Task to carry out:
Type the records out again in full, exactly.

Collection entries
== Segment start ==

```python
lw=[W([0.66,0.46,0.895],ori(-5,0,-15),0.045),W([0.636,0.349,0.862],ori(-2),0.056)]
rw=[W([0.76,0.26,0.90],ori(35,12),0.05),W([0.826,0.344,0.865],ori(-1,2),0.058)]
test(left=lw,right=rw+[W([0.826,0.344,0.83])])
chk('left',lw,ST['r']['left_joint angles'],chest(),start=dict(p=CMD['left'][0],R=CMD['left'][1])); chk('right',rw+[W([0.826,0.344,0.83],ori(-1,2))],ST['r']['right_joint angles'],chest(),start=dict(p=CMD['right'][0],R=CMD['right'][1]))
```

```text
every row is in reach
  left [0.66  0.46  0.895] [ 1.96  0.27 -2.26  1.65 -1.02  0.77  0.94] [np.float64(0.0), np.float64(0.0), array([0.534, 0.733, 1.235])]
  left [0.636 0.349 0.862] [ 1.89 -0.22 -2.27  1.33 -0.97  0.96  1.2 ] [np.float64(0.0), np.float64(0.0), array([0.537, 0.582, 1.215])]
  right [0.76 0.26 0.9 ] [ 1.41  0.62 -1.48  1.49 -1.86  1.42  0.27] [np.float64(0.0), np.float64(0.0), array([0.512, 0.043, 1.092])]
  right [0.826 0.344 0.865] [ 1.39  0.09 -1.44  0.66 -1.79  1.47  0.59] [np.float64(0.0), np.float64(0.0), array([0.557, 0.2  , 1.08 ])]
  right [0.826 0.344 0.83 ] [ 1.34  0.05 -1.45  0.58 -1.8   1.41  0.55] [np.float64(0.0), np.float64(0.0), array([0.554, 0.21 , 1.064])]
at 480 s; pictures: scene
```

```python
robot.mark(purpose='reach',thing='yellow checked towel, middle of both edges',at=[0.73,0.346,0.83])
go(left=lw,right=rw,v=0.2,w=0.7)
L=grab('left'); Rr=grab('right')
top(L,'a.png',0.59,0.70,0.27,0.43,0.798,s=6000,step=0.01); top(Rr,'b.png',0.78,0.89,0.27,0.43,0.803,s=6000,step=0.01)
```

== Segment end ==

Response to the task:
```python
lw=[W([0.66,0.46,0.895],ori(-5,0,-15),0.045),W([0.636,0.349,0.862],ori(-2),0.056)]
rw=[W([0.76,0.26,0.90],ori(35,12),0.05),W([0.826,0.344,0.865],ori(-1,2),0.058)]
test(left=lw,right=rw+[W([0.826,0.344,0.83])])
chk('left',lw,ST['r']['left_joint angles'],chest(),start=dict(p=CMD['left'][0],R=CMD['left'][1])); chk('right',rw+[W([0.826,0.344,0.83],ori(-1,2))],ST['r']['right_joint angles'],chest(),start=dict(p=CMD['right'][0],R=CMD['right'][1]))
```

```text
every row is in reach
  left [0.66  0.46  0.895] [ 1.96  0.27 -2.26  1.65 -1.02  0.77  0.94] [np.float64(0.0), np.float64(0.0), array([0.534, 0.733, 1.235])]
  left [0.636 0.349 0.862] [ 1.89 -0.22 -2.27  1.33 -0.97  0.96  1.2 ] [np.float64(0.0), np.float64(0.0), array([0.537, 0.582, 1.215])]
  right [0.76 0.26 0.9 ] [ 1.41  0.62 -1.48  1.49 -1.86  1.42  0.27] [np.float64(0.0), np.float64(0.0), array([0.512, 0.043, 1.092])]
  right [0.826 0.344 0.865] [ 1.39  0.09 -1.44  0.66 -1.79  1.47  0.59] [np.float64(0.0), np.float64(0.0), array([0.557, 0.2  , 1.08 ])]
  right [0.826 0.344 0.83 ] [ 1.34  0.05 -1.45  0.58 -1.8   1.41  0.55] [np.float64(0.0), np.float64(0.0), array([0.554, 0.21 , 1.064])]
at 480 s; pictures: scene
```

```python
robot.mark(purpose='reach',thing='yellow checked towel, middle of both edges',at=[0.73,0.346,0.83])
go(left=lw,right=rw,v=0.2,w=0.7)
L=grab('left'); Rr=grab('right')
top(L,'a.png',0.59,0.70,0.27,0.43,0.798,s=6000,step=0.01); top(Rr,'b.png',0.78,0.89,0.27,0.43,0.803,s=6000,step=0.01)
```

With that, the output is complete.